A place of beauty that extends across the north and south side of the Alps in west-central Europe, Switzerland encompasses a great diversity of landscapes and climates on a limited area of 41,285 square kilometres. It is unusual in the sense that it comprises four main linguistic and cultural regions: German, French, Italian and Romansh in a relatively small area.
My travels took me to Ferney-Voltaire in eastern France, a commune in the Ain department which lies between the Jura mountains and the Swiss border and forms part of the metropolitan area of Geneva. My hotel was just 5 minutes walk from the Swiss border and allowed me easy access to transportation that would take me into Geneva. Within 15 minutes I was able to board a tram at Meyrin that would take me straight into the heart of Geneva, the journey took no longer than 10 minutes. I was really impressed with the trams, not only did they run on time but they were also in a good state of repair and were clean, something that can not always be said about transportation in the U.K.
Geneva is definitely one of my favourite cities in Switzerland, despite the fact that it is not very big in size and is known as “the smallest of big cities”, it somehow feels spacious and not overcrowded like some cities do. I took this opportunity to take a few photos, even though my hands were frozen and I did not want to take them out of my lovely warm pockets. I shall remember in future to pack my gloves with me if I visit Switzerland in the month of February.
This was the second time that I had visited Geneva but I was able to view it through different eyes, as the first time I visited was during the summer months and the city has a completely different feel at this time of year. Gone was the greenery and the vast array of flowers that colour the city over the course of summer, like those at L’horloge fleurie and instead there were bare trees and cold bitter winds but somehow the city still seems to hold a sense of charm. It was lovely to see all of the swans and other birds dwelling in Le Rhône just off Lac Léman. I only spent a short time here in Geneva but it was definitely time well spent.

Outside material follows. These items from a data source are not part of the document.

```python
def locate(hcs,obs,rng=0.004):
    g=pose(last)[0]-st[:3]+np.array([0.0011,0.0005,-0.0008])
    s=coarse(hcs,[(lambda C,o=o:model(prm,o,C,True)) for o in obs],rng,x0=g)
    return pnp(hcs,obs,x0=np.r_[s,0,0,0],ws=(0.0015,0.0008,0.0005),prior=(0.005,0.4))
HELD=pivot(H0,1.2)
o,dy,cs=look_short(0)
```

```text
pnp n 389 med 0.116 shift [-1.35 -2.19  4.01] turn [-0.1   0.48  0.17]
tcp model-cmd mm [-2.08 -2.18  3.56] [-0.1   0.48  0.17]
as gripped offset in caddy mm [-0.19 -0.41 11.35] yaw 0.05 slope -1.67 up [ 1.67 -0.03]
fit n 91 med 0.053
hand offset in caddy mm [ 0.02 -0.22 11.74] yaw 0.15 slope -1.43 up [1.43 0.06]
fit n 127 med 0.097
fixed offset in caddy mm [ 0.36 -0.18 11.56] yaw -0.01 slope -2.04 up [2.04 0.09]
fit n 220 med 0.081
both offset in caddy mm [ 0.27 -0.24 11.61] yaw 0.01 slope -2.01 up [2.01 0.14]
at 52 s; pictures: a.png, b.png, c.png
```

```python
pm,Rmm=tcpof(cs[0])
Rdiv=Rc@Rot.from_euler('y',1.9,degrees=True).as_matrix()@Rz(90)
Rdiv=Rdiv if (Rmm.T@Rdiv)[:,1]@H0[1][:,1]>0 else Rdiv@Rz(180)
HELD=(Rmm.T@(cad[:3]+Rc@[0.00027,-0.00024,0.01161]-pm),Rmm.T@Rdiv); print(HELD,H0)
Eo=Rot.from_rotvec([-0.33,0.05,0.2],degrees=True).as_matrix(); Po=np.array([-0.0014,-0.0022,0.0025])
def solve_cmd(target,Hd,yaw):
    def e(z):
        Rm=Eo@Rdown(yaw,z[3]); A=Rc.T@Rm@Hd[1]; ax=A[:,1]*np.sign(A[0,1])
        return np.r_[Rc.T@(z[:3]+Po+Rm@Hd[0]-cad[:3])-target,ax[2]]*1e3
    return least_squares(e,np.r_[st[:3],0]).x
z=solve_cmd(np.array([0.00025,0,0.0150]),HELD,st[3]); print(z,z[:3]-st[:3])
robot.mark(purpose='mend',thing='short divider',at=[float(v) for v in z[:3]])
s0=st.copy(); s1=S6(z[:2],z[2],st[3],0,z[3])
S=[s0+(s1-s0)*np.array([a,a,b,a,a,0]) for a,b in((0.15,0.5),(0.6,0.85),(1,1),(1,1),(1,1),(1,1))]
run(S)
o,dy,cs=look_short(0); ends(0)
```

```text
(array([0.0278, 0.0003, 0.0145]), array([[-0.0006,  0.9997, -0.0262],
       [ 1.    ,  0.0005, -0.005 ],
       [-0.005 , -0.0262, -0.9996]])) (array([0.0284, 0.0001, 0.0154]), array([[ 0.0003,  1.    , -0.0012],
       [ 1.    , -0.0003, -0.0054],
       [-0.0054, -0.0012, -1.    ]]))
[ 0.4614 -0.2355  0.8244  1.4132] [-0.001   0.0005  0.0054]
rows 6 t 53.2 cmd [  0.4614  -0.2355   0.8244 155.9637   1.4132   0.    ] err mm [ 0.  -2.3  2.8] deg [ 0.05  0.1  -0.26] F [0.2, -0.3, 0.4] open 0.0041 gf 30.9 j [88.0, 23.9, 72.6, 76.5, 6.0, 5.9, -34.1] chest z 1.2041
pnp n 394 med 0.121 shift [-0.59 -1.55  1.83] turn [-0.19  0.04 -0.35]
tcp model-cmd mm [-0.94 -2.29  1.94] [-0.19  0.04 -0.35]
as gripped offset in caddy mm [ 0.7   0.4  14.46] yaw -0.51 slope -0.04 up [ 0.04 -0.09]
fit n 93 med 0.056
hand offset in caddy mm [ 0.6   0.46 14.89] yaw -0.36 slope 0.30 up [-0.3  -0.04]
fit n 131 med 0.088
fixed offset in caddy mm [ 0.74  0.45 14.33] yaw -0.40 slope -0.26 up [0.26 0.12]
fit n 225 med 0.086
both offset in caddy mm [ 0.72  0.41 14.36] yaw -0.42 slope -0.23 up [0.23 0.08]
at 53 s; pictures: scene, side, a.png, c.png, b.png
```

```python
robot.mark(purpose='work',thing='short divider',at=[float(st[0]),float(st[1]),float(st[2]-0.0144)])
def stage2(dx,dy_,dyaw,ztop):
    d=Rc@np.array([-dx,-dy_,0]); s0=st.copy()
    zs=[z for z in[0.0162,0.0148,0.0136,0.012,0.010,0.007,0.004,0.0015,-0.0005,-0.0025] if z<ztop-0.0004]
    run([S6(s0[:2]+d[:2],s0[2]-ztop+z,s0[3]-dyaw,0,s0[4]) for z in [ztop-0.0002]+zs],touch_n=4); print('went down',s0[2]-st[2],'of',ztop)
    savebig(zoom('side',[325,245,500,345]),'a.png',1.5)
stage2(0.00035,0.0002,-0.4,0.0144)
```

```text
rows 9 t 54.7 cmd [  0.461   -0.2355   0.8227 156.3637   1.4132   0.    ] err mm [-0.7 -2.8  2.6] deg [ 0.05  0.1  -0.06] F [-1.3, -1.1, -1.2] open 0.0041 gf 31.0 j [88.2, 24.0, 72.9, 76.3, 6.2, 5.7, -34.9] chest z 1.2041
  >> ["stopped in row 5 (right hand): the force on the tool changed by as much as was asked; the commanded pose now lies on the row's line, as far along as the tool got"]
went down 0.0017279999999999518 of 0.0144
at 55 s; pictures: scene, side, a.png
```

The following day I had planned to travel to Lausanne which is located 62 kilometres (38.5 miles) northeast of Geneva. Lausanne is the second-largest city on Lake Geneva and is the lively capital of the canton of Vaud. I was looking forward to this visit, as Lausanne was a place that I had not visited before. The “Old Town” Lausanne is extremely picturesque and is largely car free, which is ideal if you are a pedestrian. Compared to Geneva, I found Lausanne to be busier and less spacious and at times reminded me of London, UK. The pace of life seemed to be much quicker here and the fact that it had a Metro system gave it more of a “London” feel. The Old Town is home to the Notre-Dame Cathedral which dates back to the 12th Century. The Cathedral is impressive not only on the outside but also inside and there are some great views of the city to be found here.
Just a short walk away (maybe 20-30 minutes) there was a chance to escape from it all and I found myself a place of peace and tranquility. I visited Lac de Sauvabelin, an artificial lake in the Sauvabelin forest, above Lausanne which started construction in 1888. As well as the lake there is also a petting zoo which was a pleasant surprise and better still it was free of charge. I especially loved it here as I like the peace and quiet and I have a great fondness for animals. A great way for me to spend the afternoon before heading back into the hustle and bustle of the city.
Lac de Sauvabelin
Before heading back into the city I took the opportunity to climb the the Tour de Sauvabelin (Tower of Sauvabelin) which is a wooden tower located in the Sauvabelin forest. The tower was constructed in 2003 and is 35 meters high and provides panoramic views of Lausanne, Lac Léman and the surrounding countryside and mountains. Well worth the climb.
Tour de Sauvabelin
Back in the city I also visited Port d’Ouchy which is a popular lakeside resort located south of the city at the edge of Lake Geneva (Lac Léman). I can imagine that in the summer months the port could get very busy but in February it was fairly subdued which made it a pleasure to visit. There are great views over the lake that look over to France (weather depending), unfortunately it was a little overcast during my visit but I could just make out the mountains on the other side. The Compagnie générale de navigation sur le Lac Léman or Lake Geneva General Navigation Company (commonly abbreviated to CGN) is a public Swiss company operating boats on Lake Geneva connecting towns in both France and Switzerland including Geneva, Vevey, Montreux, Évian-les-Bains, and Lausanne. The boats can be seen at the Ouchy Port.
Ouchy was once a small fishing village which was incorporated into the city of Lausanne in the mid-19th century to serve as a port on Lac Léman. Today it is a popular place amongst skateboarders and roller skaters as well as tourists for its incredible views of the lake and the Alps.
I also managed to see the Château d’Ouchy (“Castle of Ouchy”), an old medieval castle that has since been converted into a hotel.
All in all I enjoyed my visit to Lausanne but my favourite part of the visit was to the Bois de Sauvabelin and I would urge anyone visiting Lausanne to pay a visit. My time away in Switzerland was brief but it was a nice break and I shall definitely miss the view from my hotel room.
I am looking forward to my next getaway in a few weeks when I travel to Gran Canaria, hopefully capturing some great images.